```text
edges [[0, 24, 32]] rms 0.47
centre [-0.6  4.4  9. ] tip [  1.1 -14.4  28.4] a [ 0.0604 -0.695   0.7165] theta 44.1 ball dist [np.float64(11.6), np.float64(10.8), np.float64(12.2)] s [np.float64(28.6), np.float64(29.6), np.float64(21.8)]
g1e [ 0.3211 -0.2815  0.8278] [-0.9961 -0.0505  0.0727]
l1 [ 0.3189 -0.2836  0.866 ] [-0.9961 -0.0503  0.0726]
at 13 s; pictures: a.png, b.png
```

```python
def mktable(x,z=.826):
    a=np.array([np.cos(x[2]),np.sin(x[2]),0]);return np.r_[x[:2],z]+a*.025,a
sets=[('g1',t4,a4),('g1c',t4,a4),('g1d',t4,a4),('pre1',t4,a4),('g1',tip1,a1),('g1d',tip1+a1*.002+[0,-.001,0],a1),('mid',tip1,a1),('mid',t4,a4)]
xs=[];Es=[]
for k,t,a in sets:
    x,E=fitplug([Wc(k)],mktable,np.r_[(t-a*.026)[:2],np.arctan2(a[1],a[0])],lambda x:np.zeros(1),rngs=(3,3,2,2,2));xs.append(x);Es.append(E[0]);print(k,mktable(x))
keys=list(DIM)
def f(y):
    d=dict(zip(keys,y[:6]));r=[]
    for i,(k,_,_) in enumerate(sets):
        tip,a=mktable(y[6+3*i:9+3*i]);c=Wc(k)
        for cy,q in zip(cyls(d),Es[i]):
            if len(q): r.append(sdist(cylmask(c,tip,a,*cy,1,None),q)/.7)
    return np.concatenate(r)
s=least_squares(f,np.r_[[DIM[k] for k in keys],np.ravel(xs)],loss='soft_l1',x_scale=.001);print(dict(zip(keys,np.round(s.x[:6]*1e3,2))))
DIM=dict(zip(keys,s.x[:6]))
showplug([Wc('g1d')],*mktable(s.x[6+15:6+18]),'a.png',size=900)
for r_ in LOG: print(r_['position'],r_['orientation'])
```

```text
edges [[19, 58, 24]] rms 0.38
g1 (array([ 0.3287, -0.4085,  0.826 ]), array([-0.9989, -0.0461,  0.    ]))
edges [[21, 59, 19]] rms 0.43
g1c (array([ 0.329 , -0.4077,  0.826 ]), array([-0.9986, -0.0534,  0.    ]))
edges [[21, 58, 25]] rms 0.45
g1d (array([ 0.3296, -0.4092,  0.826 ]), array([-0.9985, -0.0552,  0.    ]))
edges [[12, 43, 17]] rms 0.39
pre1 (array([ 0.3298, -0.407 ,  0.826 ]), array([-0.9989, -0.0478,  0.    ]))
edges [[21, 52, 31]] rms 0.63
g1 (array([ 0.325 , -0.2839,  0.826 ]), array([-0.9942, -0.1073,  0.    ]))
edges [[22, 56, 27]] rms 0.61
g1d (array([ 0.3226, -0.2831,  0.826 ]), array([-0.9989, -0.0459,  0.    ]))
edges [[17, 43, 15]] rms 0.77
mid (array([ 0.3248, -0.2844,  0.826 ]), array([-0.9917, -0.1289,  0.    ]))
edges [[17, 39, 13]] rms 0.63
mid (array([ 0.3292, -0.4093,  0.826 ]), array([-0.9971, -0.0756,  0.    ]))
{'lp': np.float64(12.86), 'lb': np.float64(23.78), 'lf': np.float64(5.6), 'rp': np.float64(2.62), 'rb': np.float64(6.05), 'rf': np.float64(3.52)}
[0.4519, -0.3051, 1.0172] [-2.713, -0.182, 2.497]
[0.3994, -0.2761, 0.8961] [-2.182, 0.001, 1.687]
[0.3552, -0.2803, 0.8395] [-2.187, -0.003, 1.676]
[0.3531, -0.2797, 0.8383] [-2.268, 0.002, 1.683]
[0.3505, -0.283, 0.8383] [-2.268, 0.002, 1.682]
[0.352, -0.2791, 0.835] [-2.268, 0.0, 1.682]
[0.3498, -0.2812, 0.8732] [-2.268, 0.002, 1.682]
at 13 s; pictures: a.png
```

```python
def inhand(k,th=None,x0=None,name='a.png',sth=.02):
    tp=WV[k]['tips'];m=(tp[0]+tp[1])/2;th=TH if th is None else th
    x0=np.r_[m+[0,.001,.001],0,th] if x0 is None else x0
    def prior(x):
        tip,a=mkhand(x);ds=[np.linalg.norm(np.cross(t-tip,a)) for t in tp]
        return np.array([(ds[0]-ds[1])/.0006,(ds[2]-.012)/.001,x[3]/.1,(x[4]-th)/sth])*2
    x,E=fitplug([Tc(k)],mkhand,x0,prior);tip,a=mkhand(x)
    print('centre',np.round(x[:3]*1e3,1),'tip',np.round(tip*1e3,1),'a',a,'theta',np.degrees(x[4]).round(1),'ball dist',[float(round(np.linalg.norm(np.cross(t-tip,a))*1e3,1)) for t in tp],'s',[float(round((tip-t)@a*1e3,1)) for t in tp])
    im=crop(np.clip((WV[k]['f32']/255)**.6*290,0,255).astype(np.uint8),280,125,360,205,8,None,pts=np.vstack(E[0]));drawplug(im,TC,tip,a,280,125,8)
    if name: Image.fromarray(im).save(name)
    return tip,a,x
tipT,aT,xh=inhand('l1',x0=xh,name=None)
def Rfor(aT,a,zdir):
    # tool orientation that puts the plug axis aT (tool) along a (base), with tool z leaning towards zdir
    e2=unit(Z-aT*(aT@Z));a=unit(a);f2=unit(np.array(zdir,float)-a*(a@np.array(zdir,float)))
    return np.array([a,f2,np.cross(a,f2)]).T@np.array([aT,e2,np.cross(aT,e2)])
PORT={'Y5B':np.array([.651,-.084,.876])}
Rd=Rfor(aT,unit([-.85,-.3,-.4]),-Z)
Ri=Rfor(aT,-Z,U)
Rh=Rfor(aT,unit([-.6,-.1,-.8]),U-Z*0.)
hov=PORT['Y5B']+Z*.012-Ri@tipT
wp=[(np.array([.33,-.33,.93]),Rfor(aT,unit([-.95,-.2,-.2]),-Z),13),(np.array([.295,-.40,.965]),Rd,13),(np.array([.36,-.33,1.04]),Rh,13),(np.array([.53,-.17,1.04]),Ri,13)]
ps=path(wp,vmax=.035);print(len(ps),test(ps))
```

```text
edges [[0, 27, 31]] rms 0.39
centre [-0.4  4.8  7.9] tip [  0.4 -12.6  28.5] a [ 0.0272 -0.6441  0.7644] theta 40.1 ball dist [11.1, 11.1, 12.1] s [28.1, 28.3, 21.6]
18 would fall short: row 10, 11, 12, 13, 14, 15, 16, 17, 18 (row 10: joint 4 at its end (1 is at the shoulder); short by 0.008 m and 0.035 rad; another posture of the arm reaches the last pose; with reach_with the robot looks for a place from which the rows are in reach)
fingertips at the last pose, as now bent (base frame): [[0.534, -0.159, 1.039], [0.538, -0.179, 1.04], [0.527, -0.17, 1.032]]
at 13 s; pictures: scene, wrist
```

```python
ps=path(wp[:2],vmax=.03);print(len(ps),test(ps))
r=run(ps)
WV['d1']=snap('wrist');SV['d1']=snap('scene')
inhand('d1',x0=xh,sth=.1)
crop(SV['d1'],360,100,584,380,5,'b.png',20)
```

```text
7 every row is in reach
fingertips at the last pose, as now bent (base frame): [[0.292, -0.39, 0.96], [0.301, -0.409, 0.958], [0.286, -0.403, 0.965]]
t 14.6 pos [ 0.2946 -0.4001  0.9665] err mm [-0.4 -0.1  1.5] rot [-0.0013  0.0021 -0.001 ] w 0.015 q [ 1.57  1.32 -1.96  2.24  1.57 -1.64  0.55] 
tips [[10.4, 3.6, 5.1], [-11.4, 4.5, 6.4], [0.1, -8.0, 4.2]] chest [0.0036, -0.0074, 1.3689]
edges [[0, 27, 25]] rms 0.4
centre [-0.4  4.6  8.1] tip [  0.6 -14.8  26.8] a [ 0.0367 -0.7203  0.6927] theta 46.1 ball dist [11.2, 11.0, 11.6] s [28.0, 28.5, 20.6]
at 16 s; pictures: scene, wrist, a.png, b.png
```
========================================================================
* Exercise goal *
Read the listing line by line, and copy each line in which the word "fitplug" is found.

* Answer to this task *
    x,E=fitplug([Wc(k)],mktable,np.r_[(t-a*.026)[:2],np.arctan2(a[1],a[0])],lambda x:np.zeros(1),rngs=(3,3,2,2,2));xs.append(x);Es.append(E[0]);print(k,mktable(x))
    x,E=fitplug([Tc(k)],mkhand,x0,prior);tip,a=mkhand(x)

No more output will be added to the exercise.